As for helping him retain respect for his father as not someone who's cheating, maybe try and frame it in the perspective that this baby is part of the whole family, and not just something his father did by accident. Make sure he knows that this baby is your baby too, and you want this as much as them, and its all a decision made by the three of you to be a family. And I think what Mono said, about making sure you're the one doing the talking at first.

Your kids can probably sense any jealousy issues you're grappling with, and of course those are all natural. I think being honest about those feelings will help them accept that its a real thing, and not just something you're hiding and struggling with on your own or that you secretly hate all this.

As for helping the kids to understand that you are all in love with each other, and that its not strange, maybe go from the perspective that there's lots of room for lots of kinds of love. And more people doesn't mean the love is split up. Just like when his sister was born, and when this baby is born, it doesn't mean you love him less. Just like when this new woman came into your lives, his mom and dad didn't love each other any less.

I do believe that as far as your lover's family is concerned, it would be a shame to try and raise the baby with an air of secrecy forced on the child. Whether you say it out loud or not around the child while it grows up, your actions, the amount of time spent visiting, the tension in the air or mood while with her family, all of those things affect a baby. I think its best to find a way to be honest with all of her family about it, and if they have trouble accepting it then A: at least they'll be able to hold the adults responsible for their judgments, not the baby. and B: if they still do impose their judgments upon the baby, its probably best to keep a safe emotional distance between them and the baby, and be able to explain to the child honestly about WHY the situation is the way it is.

At least in this fashion, he or she doesn't have to grow up lying. Keeping this a secret will imply to the child that the circumstance of his or her life are shameful. While some people might feel that way or express that to him or her, at the very least its parents should be willing to say it openly and make him/her feel like there's nothing wrong with it.

Just.... my two cents.
 
So I have a sad update. Our girlfriend told us last weekend she didn't want to be with us anymore and just wants to be friends. That she loves us but she wants to be normal. What is normal anyway? I think she should have thought about that before she got preg with a married couples child. Can you be "normal" after that?
 
All the same questions I have. She's really not talking to us. I can get her to reply to a text but when I ask about the next dr app or when they're going to find out the sex I don't get a response. I have no idea what going on in her head. We just wanted to love her and be a family with her. We had just talked to the our kids and they were really cool about the hole thing. Now they want to know why she is being so rude and not coming around. I'm at a loss.
 
Now they want to know why she is being so rude and not coming around. I'm at a loss.

This is a good point in looking at any relationship. I'm glad you brought attention to it.
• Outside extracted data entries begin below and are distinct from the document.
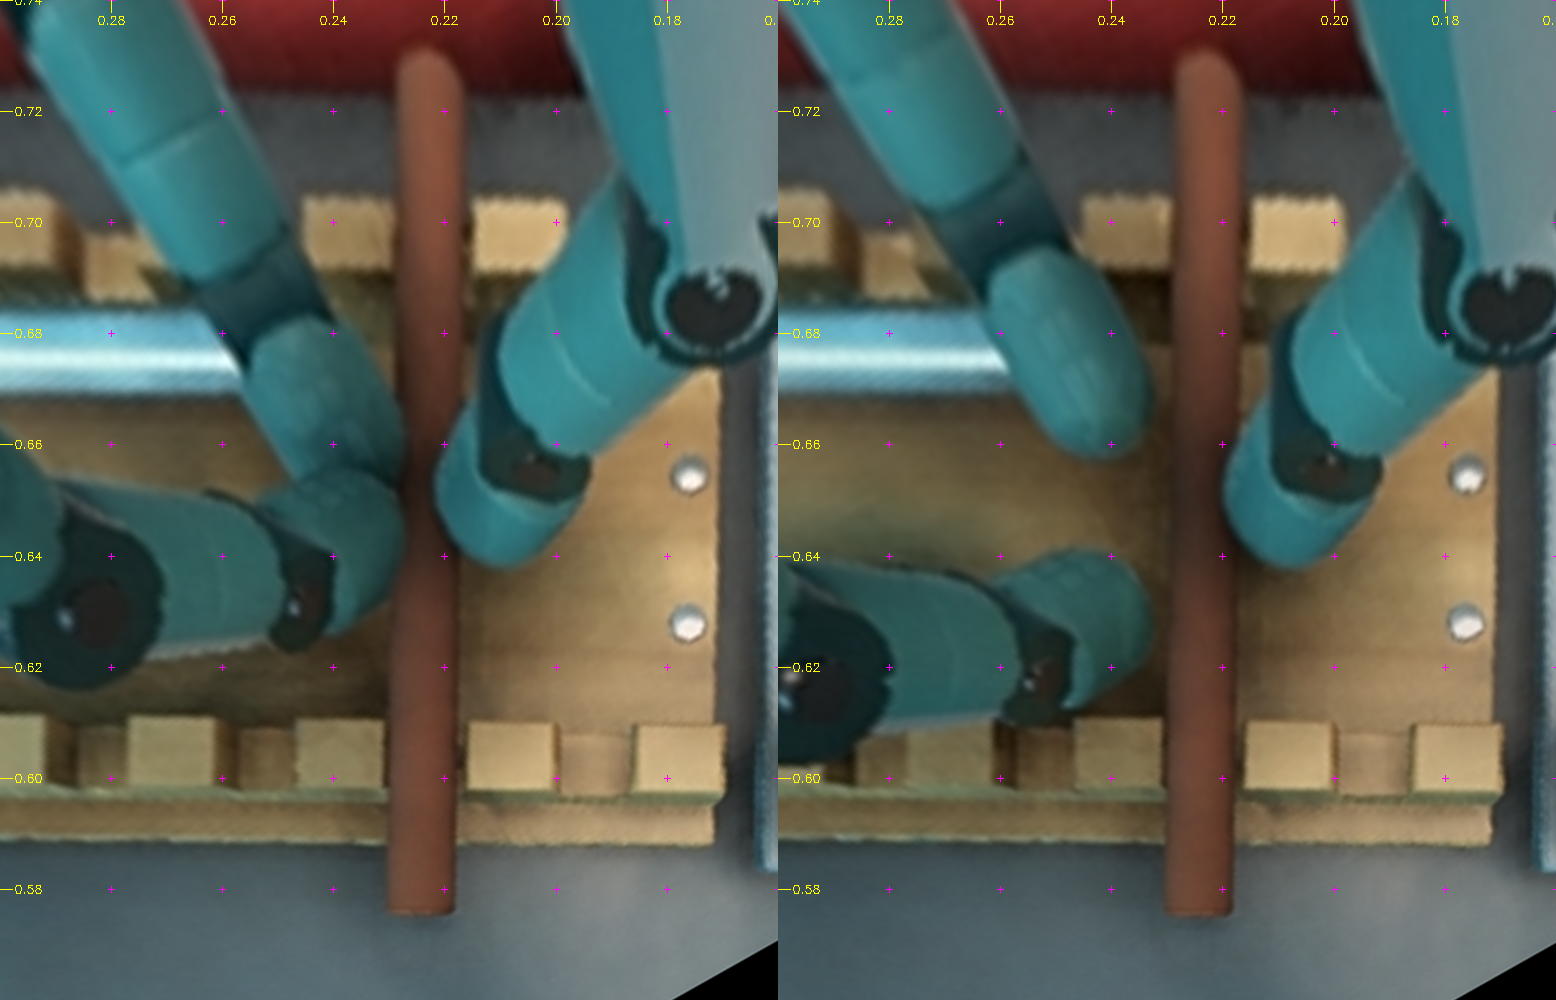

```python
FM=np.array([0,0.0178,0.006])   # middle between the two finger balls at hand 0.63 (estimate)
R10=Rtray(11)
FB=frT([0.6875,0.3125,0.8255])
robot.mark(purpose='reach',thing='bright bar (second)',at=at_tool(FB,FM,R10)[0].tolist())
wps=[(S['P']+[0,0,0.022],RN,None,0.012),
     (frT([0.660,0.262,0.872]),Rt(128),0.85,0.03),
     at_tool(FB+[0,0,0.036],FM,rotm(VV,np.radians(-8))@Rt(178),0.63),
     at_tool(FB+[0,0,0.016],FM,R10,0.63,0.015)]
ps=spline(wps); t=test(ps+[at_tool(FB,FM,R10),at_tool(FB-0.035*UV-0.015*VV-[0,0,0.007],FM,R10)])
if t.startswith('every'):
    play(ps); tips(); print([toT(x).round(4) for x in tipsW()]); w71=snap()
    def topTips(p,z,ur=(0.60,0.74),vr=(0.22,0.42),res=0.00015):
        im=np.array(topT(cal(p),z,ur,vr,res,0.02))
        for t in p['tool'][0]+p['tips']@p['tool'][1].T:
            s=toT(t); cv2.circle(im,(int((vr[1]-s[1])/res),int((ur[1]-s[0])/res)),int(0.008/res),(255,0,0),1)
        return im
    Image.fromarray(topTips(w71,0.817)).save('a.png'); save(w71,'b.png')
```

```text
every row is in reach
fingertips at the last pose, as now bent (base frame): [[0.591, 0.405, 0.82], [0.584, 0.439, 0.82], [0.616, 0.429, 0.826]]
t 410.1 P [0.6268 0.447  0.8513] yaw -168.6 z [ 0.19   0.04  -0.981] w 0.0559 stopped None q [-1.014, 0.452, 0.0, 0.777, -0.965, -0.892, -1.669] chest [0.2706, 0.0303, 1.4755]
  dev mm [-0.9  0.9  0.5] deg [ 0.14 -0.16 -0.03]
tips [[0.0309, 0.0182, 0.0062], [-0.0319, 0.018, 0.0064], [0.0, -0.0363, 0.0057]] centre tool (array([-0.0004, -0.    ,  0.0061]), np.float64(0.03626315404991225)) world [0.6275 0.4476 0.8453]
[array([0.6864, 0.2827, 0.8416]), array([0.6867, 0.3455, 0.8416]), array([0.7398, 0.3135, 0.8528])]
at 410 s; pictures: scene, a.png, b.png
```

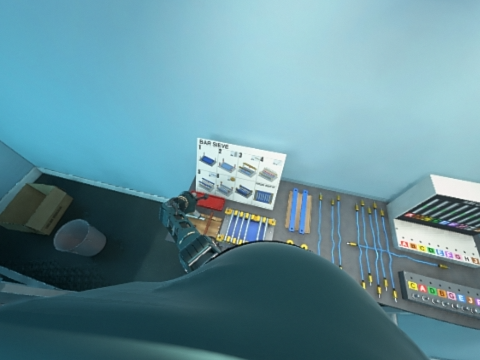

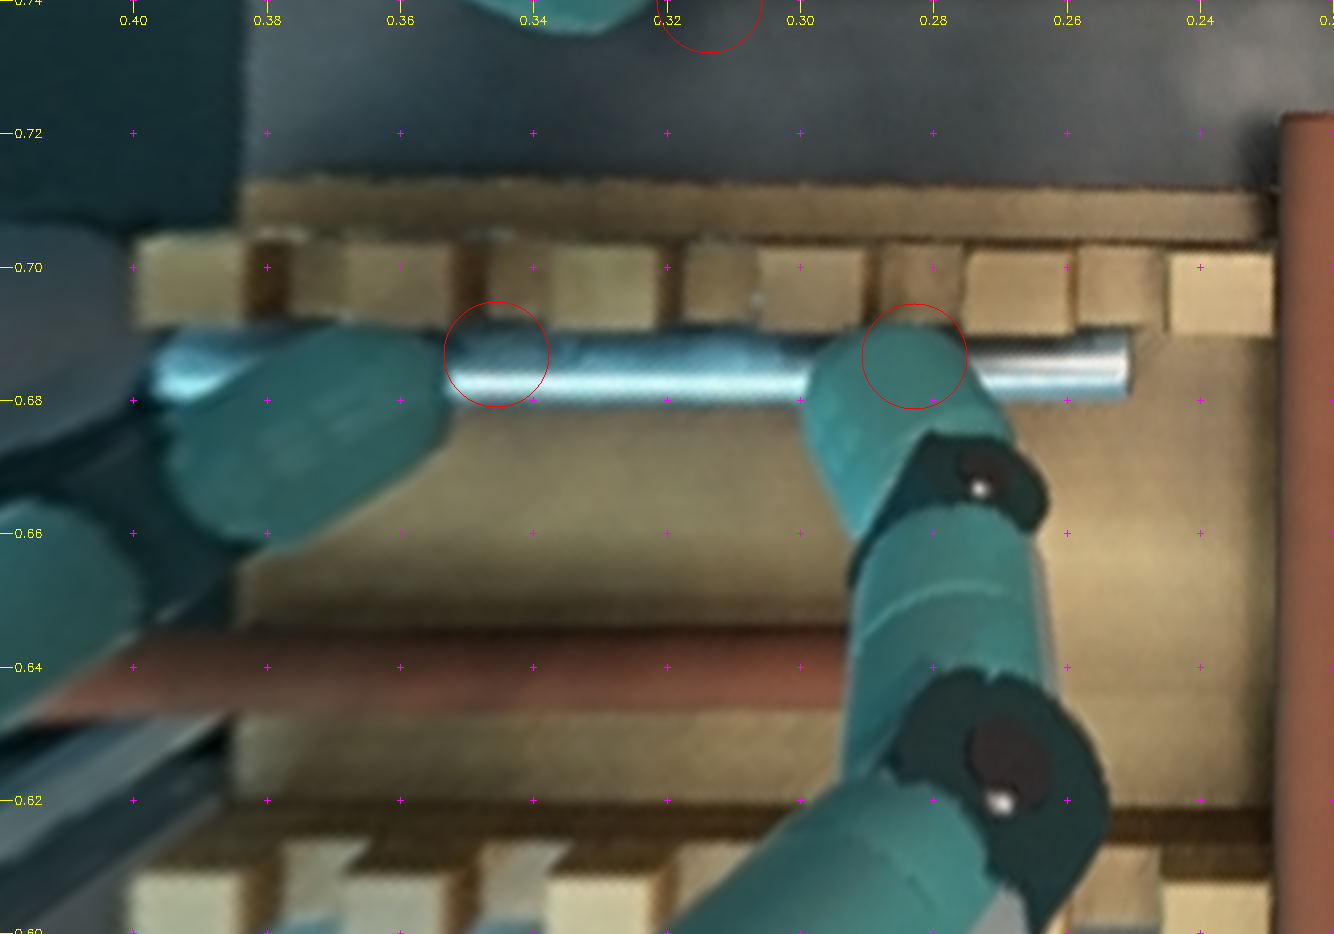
People who become involved with others with children have an added layer of responsibility. Not only do you have to consider your lover's feelings but you have a responsibility to consider any children as well. If you decide to become close to the children, as I have with Redpepper's son, you have a responsibility to not confuse, hurt or at least try not to disapoint them inadvertently.
I hope she starts communicating with you soon so you have an idea of what is going through her head.
 
I don't get it, did she get pregnant on accident or did you three all plan it together?

Either way - I don't think most people put as much thought as they should into bringing a new person to life who didn't even ask to be born.

Call me judgmental - it won't be the first time or the last and I am ok with that.